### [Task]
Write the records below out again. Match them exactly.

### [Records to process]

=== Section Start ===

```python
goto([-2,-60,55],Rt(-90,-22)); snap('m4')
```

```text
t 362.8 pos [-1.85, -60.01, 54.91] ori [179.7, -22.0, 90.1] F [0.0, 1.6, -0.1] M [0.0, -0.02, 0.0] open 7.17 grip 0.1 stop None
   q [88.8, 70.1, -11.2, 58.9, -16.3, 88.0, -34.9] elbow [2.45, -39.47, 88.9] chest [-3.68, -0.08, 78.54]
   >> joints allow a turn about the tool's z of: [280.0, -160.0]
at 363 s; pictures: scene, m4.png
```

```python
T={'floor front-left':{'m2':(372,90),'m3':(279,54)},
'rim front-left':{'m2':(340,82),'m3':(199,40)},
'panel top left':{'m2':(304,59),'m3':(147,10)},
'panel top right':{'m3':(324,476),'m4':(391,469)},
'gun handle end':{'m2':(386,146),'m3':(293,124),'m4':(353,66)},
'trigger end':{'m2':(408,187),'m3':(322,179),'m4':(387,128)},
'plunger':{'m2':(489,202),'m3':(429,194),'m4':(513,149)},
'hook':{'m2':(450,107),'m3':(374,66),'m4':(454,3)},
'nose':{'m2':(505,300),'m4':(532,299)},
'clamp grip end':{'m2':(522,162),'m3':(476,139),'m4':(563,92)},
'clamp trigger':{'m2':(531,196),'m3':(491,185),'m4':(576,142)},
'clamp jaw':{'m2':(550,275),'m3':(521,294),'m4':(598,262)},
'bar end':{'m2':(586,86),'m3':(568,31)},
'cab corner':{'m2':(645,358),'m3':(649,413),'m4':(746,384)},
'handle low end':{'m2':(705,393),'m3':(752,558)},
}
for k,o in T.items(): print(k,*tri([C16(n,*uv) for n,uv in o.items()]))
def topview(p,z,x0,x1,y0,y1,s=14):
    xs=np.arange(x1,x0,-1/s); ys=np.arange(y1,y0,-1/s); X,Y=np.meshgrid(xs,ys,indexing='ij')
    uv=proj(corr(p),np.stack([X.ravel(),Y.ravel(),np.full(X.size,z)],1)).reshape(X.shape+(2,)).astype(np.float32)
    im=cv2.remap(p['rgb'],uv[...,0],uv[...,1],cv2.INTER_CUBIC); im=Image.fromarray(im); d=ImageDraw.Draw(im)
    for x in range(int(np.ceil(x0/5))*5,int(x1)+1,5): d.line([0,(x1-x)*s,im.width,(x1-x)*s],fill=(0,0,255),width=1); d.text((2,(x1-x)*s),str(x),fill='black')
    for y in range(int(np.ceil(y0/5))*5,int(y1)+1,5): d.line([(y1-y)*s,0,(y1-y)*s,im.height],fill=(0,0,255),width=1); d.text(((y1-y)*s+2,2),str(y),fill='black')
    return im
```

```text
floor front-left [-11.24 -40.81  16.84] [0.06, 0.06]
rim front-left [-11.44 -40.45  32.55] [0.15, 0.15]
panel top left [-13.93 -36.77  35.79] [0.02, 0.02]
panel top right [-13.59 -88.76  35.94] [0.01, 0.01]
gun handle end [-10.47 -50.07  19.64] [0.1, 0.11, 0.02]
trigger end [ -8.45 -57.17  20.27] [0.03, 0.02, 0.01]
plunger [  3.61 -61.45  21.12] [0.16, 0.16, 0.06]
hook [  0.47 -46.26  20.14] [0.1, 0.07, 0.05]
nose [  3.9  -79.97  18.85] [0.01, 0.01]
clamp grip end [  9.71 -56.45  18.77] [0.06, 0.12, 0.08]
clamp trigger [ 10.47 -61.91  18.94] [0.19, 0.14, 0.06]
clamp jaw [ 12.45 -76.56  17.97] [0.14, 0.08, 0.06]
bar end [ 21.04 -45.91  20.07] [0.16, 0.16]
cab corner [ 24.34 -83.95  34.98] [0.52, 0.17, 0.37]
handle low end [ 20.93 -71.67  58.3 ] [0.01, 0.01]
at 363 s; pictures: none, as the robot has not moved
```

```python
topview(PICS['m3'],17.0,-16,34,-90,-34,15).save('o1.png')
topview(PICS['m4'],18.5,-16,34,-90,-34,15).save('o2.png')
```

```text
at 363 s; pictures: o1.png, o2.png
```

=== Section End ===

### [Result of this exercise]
```python
goto([-2,-60,55],Rt(-90,-22)); snap('m4')
```

```text
t 362.8 pos [-1.85, -60.01, 54.91] ori [179.7, -22.0, 90.1] F [0.0, 1.6, -0.1] M [0.0, -0.02, 0.0] open 7.17 grip 0.1 stop None
   q [88.8, 70.1, -11.2, 58.9, -16.3, 88.0, -34.9] elbow [2.45, -39.47, 88.9] chest [-3.68, -0.08, 78.54]
   >> joints allow a turn about the tool's z of: [280.0, -160.0]
at 363 s; pictures: scene, m4.png
```

```python
T={'floor front-left':{'m2':(372,90),'m3':(279,54)},
'rim front-left':{'m2':(340,82),'m3':(199,40)},
'panel top left':{'m2':(304,59),'m3':(147,10)},
'panel top right':{'m3':(324,476),'m4':(391,469)},
'gun handle end':{'m2':(386,146),'m3':(293,124),'m4':(353,66)},
'trigger end':{'m2':(408,187),'m3':(322,179),'m4':(387,128)},
'plunger':{'m2':(489,202),'m3':(429,194),'m4':(513,149)},
'hook':{'m2':(450,107),'m3':(374,66),'m4':(454,3)},
'nose':{'m2':(505,300),'m4':(532,299)},
'clamp grip end':{'m2':(522,162),'m3':(476,139),'m4':(563,92)},
'clamp trigger':{'m2':(531,196),'m3':(491,185),'m4':(576,142)},
'clamp jaw':{'m2':(550,275),'m3':(521,294),'m4':(598,262)},
'bar end':{'m2':(586,86),'m3':(568,31)},
'cab corner':{'m2':(645,358),'m3':(649,413),'m4':(746,384)},
'handle low end':{'m2':(705,393),'m3':(752,558)},
}
for k,o in T.items(): print(k,*tri([C16(n,*uv) for n,uv in o.items()]))
def topview(p,z,x0,x1,y0,y1,s=14):
    xs=np.arange(x1,x0,-1/s); ys=np.arange(y1,y0,-1/s); X,Y=np.meshgrid(xs,ys,indexing='ij')
    uv=proj(corr(p),np.stack([X.ravel(),Y.ravel(),np.full(X.size,z)],1)).reshape(X.shape+(2,)).astype(np.float32)
    im=cv2.remap(p['rgb'],uv[...,0],uv[...,1],cv2.INTER_CUBIC); im=Image.fromarray(im); d=ImageDraw.Draw(im)
    for x in range(int(np.ceil(x0/5))*5,int(x1)+1,5): d.line([0,(x1-x)*s,im.width,(x1-x)*s],fill=(0,0,255),width=1); d.text((2,(x1-x)*s),str(x),fill='black')
    for y in range(int(np.ceil(y0/5))*5,int(y1)+1,5): d.line([(y1-y)*s,0,(y1-y)*s,im.height],fill=(0,0,255),width=1); d.text(((y1-y)*s+2,2),str(y),fill='black')
    return im
```

```text
floor front-left [-11.24 -40.81  16.84] [0.06, 0.06]
rim front-left [-11.44 -40.45  32.55] [0.15, 0.15]
panel top left [-13.93 -36.77  35.79] [0.02, 0.02]
panel top right [-13.59 -88.76  35.94] [0.01, 0.01]
gun handle end [-10.47 -50.07  19.64] [0.1, 0.11, 0.02]
trigger end [ -8.45 -57.17  20.27] [0.03, 0.02, 0.01]
plunger [  3.61 -61.45  21.12] [0.16, 0.16, 0.06]
hook [  0.47 -46.26  20.14] [0.1, 0.07, 0.05]
nose [  3.9  -79.97  18.85] [0.01, 0.01]
clamp grip end [  9.71 -56.45  18.77] [0.06, 0.12, 0.08]
clamp trigger [ 10.47 -61.91  18.94] [0.19, 0.14, 0.06]
clamp jaw [ 12.45 -76.56  17.97] [0.14, 0.08, 0.06]
bar end [ 21.04 -45.91  20.07] [0.16, 0.16]
cab corner [ 24.34 -83.95  34.98] [0.52, 0.17, 0.37]
handle low end [ 20.93 -71.67  58.3 ] [0.01, 0.01]
at 363 s; pictures: none, as the robot has not moved
```

```python
topview(PICS['m3'],17.0,-16,34,-90,-34,15).save('o1.png')
topview(PICS['m4'],18.5,-16,34,-90,-34,15).save('o2.png')
```

```text
at 363 s; pictures: o1.png, o2.png
```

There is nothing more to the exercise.